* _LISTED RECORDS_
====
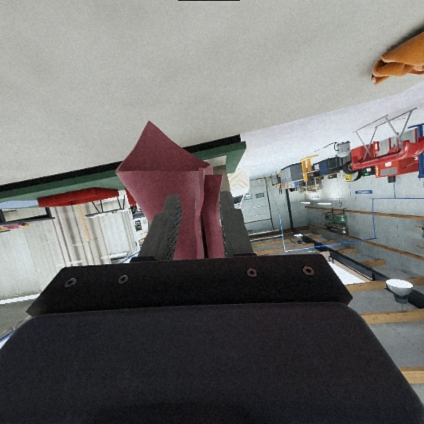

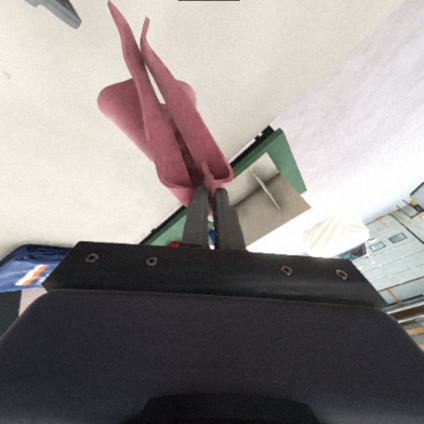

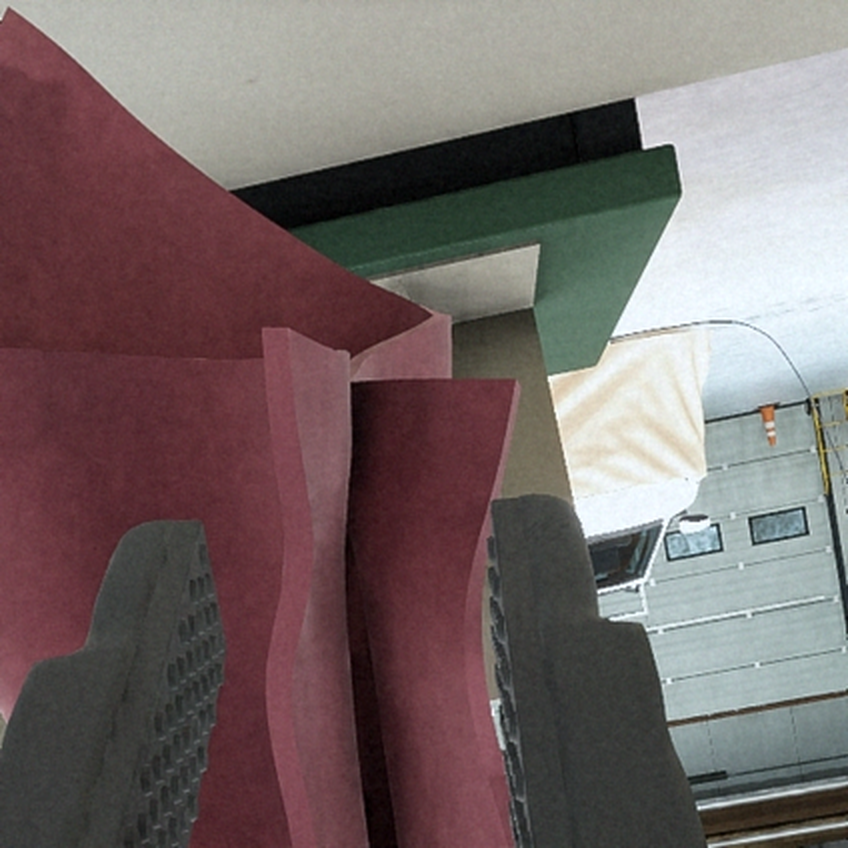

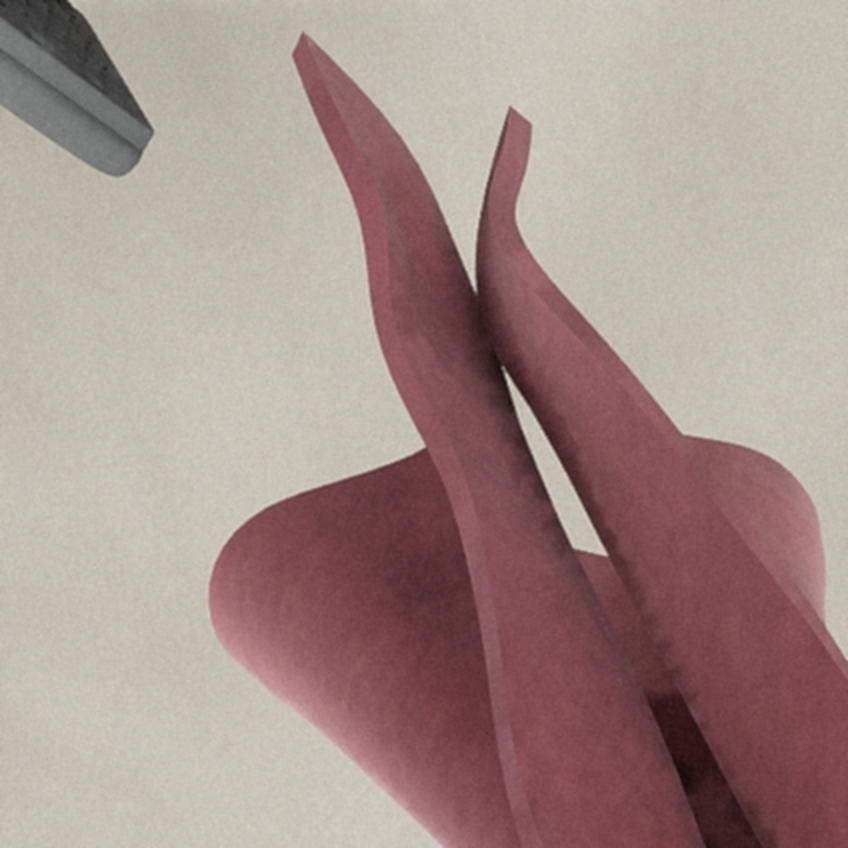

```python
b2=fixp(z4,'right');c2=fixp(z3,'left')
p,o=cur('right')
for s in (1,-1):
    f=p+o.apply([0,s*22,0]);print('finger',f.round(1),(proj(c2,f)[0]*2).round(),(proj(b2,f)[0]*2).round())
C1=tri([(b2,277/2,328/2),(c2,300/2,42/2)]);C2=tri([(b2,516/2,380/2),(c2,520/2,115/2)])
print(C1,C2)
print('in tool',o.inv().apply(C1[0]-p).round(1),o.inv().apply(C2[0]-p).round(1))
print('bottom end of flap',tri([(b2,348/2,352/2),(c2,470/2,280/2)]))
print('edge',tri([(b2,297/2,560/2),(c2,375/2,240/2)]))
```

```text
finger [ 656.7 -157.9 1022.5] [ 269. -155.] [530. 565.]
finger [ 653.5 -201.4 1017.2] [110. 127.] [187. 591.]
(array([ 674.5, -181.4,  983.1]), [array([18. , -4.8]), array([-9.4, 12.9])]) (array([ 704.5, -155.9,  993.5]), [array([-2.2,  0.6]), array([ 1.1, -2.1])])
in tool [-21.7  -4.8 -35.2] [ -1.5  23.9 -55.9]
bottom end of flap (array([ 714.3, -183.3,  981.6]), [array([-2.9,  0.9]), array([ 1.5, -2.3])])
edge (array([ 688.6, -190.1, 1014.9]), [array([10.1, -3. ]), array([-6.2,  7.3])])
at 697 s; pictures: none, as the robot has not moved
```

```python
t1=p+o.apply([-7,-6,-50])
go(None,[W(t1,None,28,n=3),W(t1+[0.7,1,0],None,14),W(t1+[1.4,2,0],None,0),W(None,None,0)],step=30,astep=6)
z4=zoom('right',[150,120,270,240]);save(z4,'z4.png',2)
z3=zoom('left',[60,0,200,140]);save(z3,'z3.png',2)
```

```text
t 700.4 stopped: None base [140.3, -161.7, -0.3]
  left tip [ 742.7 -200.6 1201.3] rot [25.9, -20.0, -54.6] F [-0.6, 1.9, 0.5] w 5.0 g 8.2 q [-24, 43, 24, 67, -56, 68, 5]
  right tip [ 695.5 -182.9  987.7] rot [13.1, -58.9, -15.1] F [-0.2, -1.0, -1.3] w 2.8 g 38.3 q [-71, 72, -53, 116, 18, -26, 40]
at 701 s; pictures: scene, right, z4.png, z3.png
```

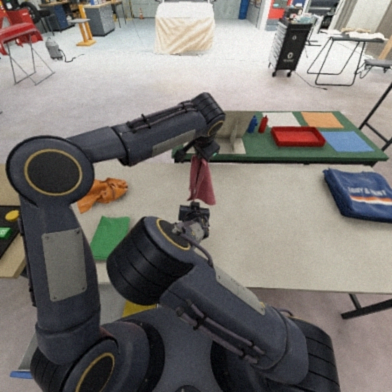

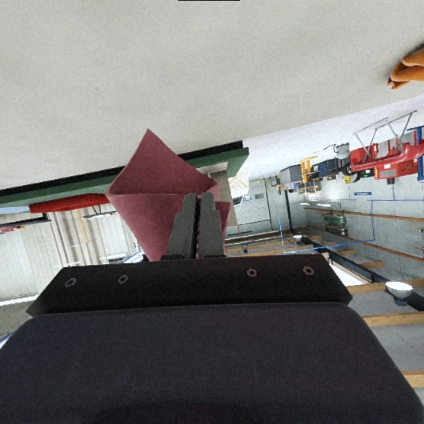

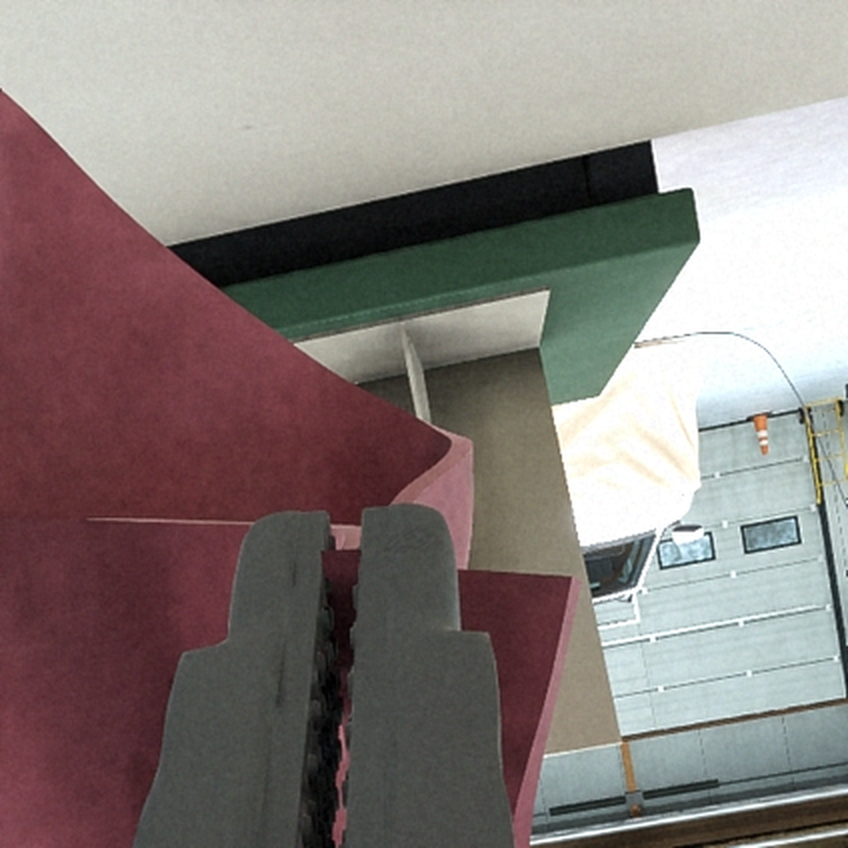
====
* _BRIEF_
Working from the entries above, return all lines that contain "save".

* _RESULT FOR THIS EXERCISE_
z4=zoom('right',[150,120,270,240]);save(z4,'z4.png',2)
z3=zoom('left',[60,0,200,140]);save(z3,'z3.png',2)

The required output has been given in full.